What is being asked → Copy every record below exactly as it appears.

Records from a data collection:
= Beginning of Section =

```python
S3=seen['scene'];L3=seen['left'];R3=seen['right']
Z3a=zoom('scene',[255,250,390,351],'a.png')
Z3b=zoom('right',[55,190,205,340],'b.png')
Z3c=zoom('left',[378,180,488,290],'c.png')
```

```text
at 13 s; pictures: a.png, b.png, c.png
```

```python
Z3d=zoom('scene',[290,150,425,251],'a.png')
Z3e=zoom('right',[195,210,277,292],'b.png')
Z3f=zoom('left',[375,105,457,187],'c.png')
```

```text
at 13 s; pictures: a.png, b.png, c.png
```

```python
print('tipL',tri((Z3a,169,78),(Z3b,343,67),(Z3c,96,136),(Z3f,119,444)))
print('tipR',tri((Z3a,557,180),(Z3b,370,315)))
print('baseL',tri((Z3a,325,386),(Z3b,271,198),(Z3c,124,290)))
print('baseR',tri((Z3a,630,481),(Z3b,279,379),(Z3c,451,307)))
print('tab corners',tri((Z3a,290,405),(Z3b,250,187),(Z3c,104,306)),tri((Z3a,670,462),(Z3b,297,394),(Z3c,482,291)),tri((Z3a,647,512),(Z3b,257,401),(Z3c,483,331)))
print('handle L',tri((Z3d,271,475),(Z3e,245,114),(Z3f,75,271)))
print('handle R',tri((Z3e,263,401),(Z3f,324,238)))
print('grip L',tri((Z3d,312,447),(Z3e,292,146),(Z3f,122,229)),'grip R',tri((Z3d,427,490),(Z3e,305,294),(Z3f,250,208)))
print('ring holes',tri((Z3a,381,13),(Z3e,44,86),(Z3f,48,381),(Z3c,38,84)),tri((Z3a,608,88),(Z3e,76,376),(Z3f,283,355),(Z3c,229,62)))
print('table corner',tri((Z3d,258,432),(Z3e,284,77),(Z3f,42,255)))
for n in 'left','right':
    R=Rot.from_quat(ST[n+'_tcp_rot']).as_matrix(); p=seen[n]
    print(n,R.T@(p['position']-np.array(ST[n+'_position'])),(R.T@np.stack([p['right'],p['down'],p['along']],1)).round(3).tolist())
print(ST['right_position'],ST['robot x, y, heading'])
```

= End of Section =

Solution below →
```python
S3=seen['scene'];L3=seen['left'];R3=seen['right']
Z3a=zoom('scene',[255,250,390,351],'a.png')
Z3b=zoom('right',[55,190,205,340],'b.png')
Z3c=zoom('left',[378,180,488,290],'c.png')
```

```text
at 13 s; pictures: a.png, b.png, c.png
```

```python
Z3d=zoom('scene',[290,150,425,251],'a.png')
Z3e=zoom('right',[195,210,277,292],'b.png')
Z3f=zoom('left',[375,105,457,187],'c.png')
```

```text
at 13 s; pictures: a.png, b.png, c.png
```

```python
print('tipL',tri((Z3a,169,78),(Z3b,343,67),(Z3c,96,136),(Z3f,119,444)))
print('tipR',tri((Z3a,557,180),(Z3b,370,315)))
print('baseL',tri((Z3a,325,386),(Z3b,271,198),(Z3c,124,290)))
print('baseR',tri((Z3a,630,481),(Z3b,279,379),(Z3c,451,307)))
print('tab corners',tri((Z3a,290,405),(Z3b,250,187),(Z3c,104,306)),tri((Z3a,670,462),(Z3b,297,394),(Z3c,482,291)),tri((Z3a,647,512),(Z3b,257,401),(Z3c,483,331)))
print('handle L',tri((Z3d,271,475),(Z3e,245,114),(Z3f,75,271)))
print('handle R',tri((Z3e,263,401),(Z3f,324,238)))
print('grip L',tri((Z3d,312,447),(Z3e,292,146),(Z3f,122,229)),'grip R',tri((Z3d,427,490),(Z3e,305,294),(Z3f,250,208)))
print('ring holes',tri((Z3a,381,13),(Z3e,44,86),(Z3f,48,381),(Z3c,38,84)),tri((Z3a,608,88),(Z3e,76,376),(Z3f,283,355),(Z3c,229,62)))
print('table corner',tri((Z3d,258,432),(Z3e,284,77),(Z3f,42,255)))
for n in 'left','right':
    R=Rot.from_quat(ST[n+'_tcp_rot']).as_matrix(); p=seen[n]
    print(n,R.T@(p['position']-np.array(ST[n+'_position'])),(R.T@np.stack([p['right'],p['down'],p['along']],1)).round(3).tolist())
print(ST['right_position'],ST['robot x, y, heading'])
```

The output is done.